En nommant Sama Lukonde premier ministre pour succéder à un autre Katangais comme lui, le président ne cache pas son intention. Il veut calmer le jeu et envoyer un message : que cette région ne perd pas sa place en termes d’influence ou pouvoir.

Kabila l’a fait en son temps, en nommant davantage de ministres issus du Kasaï, base de l’opposition d’Étienne Tshisekedi, ou encore des ministres du Kivu déchiré par la guerre ; ainsi que dans le Congo central.

En même temps Félix Tshisekedi envoie d’autres signaux importants.
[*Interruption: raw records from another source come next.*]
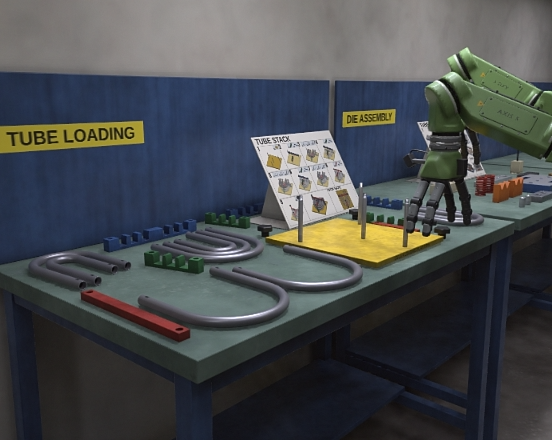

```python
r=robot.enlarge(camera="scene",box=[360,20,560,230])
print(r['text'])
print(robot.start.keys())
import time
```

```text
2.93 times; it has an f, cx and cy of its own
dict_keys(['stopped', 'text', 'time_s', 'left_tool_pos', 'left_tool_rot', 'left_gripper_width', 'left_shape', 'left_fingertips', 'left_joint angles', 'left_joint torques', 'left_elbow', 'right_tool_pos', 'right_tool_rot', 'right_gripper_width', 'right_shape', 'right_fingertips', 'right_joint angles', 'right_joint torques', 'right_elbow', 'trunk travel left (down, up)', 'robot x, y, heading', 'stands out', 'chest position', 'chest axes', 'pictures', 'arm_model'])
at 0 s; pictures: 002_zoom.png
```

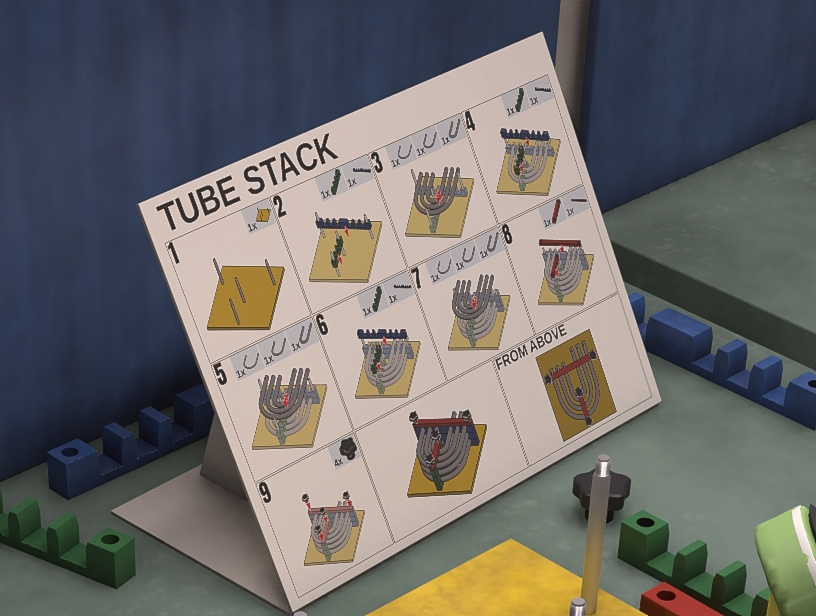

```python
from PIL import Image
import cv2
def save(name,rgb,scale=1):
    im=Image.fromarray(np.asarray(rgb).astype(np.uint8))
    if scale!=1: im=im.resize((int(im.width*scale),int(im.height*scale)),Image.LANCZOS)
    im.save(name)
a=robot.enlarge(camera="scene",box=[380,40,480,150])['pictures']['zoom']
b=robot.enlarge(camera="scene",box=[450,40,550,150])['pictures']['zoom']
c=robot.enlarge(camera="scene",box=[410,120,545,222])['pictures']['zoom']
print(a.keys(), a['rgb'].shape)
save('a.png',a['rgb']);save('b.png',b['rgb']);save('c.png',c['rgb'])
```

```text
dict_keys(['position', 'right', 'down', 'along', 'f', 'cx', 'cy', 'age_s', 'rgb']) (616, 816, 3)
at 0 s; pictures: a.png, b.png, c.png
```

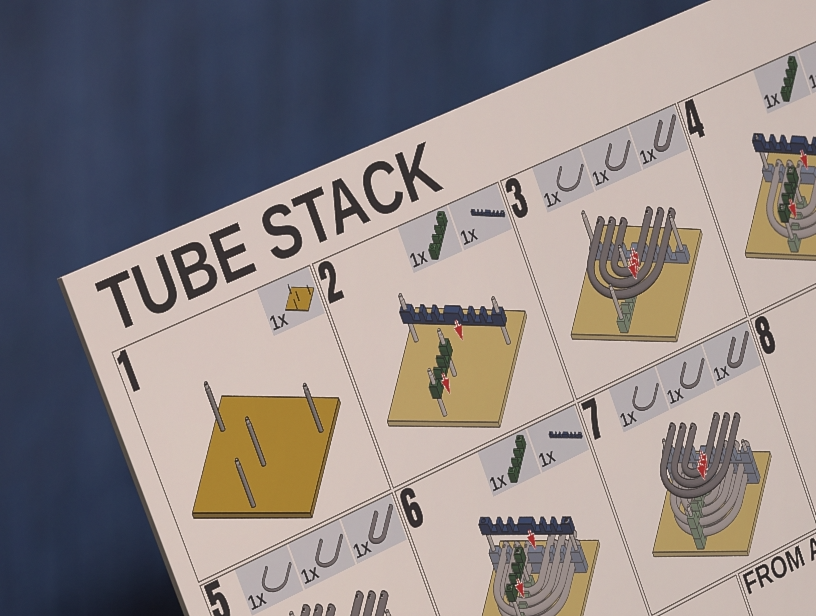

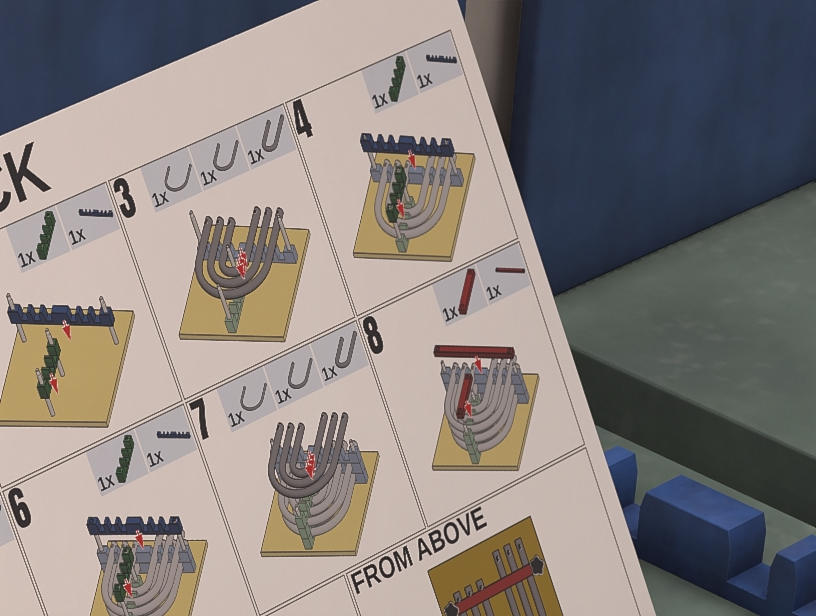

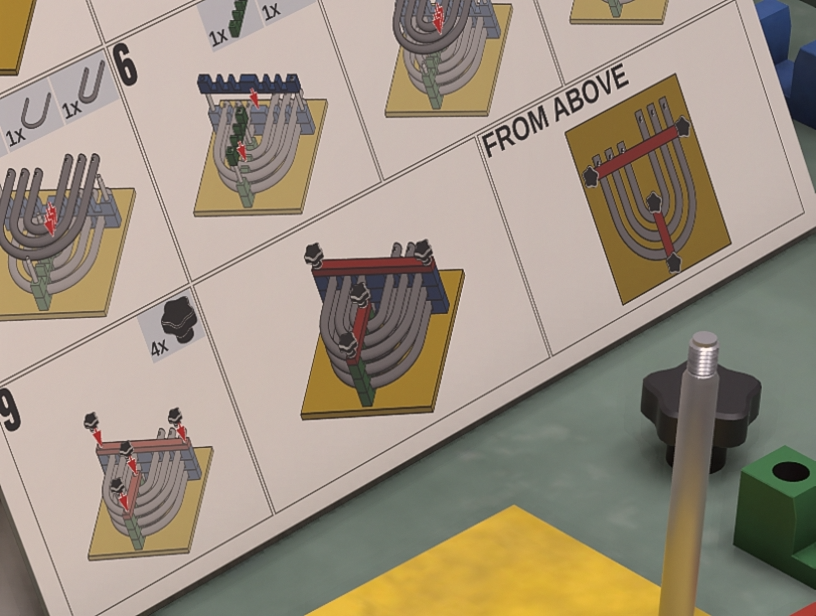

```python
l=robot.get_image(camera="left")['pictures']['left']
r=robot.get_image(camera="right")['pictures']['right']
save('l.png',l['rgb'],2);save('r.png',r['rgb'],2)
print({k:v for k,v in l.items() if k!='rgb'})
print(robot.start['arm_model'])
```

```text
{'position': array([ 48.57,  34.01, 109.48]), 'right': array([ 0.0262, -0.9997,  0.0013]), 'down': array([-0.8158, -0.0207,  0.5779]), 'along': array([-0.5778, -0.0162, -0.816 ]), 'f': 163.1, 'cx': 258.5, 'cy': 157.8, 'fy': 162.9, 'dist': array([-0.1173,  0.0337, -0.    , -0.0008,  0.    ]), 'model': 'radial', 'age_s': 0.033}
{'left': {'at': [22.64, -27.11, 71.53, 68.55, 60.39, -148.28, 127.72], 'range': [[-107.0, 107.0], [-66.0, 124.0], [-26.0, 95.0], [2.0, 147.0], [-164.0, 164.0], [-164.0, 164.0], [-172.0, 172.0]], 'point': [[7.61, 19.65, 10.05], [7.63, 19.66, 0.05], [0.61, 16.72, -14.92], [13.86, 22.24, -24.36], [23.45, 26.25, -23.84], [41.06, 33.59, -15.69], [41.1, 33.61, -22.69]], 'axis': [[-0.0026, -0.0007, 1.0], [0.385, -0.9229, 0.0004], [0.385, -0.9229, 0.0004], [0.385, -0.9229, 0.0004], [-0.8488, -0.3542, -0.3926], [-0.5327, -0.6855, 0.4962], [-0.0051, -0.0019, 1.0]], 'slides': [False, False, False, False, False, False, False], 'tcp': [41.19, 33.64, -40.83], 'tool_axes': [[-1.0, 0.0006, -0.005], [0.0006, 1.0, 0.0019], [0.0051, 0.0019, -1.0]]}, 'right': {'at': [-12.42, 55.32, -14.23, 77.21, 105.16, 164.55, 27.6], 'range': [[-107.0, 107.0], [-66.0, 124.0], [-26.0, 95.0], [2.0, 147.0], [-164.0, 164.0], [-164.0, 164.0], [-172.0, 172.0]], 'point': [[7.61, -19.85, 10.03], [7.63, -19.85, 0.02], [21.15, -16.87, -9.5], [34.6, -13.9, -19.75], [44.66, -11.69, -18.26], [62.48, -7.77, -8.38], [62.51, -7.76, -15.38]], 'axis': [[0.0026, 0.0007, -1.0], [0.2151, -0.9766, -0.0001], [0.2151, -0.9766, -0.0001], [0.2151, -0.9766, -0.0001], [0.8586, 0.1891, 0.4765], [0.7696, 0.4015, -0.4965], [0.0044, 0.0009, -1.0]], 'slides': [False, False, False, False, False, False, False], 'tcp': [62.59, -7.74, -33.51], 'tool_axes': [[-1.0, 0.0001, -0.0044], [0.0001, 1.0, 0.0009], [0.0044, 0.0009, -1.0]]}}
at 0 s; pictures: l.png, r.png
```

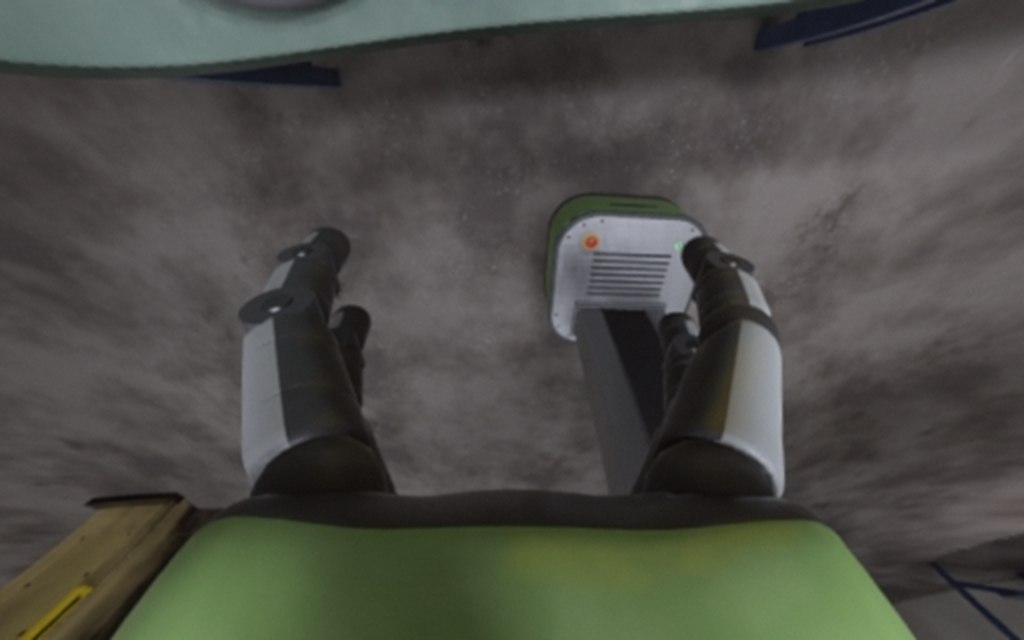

D’abord, que la question sécuritaire qui en révèle l’autre sociale (pauvreté, redistribution des richesses minières), est désormais entre les mains des leaders de la région.

Et ceci que, ensuite, il reste déterminé dans sa rupture avec l’ancien régime, son allié durant le précédent gouvernement. Le premier ministre ne vont donc pas du FCC de Joseph Kabila. Puisque Sama vient d’un allié au camp présidentiel, l’Avenir du Congo, parti d’un proche à lui : Dany Banza, son ambassadeur itinérant.

Des défis majeurs

Il restera de voir à l’œuvre ce nouveau leadership qui se configure. Jusqu’alors chef de la Gecamines, qu’il dirigeait sous la présidence du kabiliste Albert Yuma, Sama a été député national jusqu’en 2011 et a déjà une expérience au sein du gouvernement pour y avoir exercé en tant que ministre des sports.

Mais premier ministre, c’est un autre paire de manche. Surtout dans un contexte de crise, y compris dans sa propre base arrière.

Il devra sûrement y gérer en plus des mines auxquelles il était habillé en tant qu’ingénieur depuis plus d’une année, les frustrations du camp Kabila, les velléités indépendantistes, des ambitions présidentielles de certains, et les attentes du reste du Congo.

Des attentes des politiciens qui sans doute, ont désormais le droit d’exiger de Félix Tshisekedi de leur donner de gros portefeuilles au sein du gouvernement, en guise d’équilibre du pouvoir. Or, un des alliés majeurs de la dynamique en cours, Moïse Katumbi (du Katanga aussi) pourrait exiger oreil du président. Début d’un tracas présidentiel.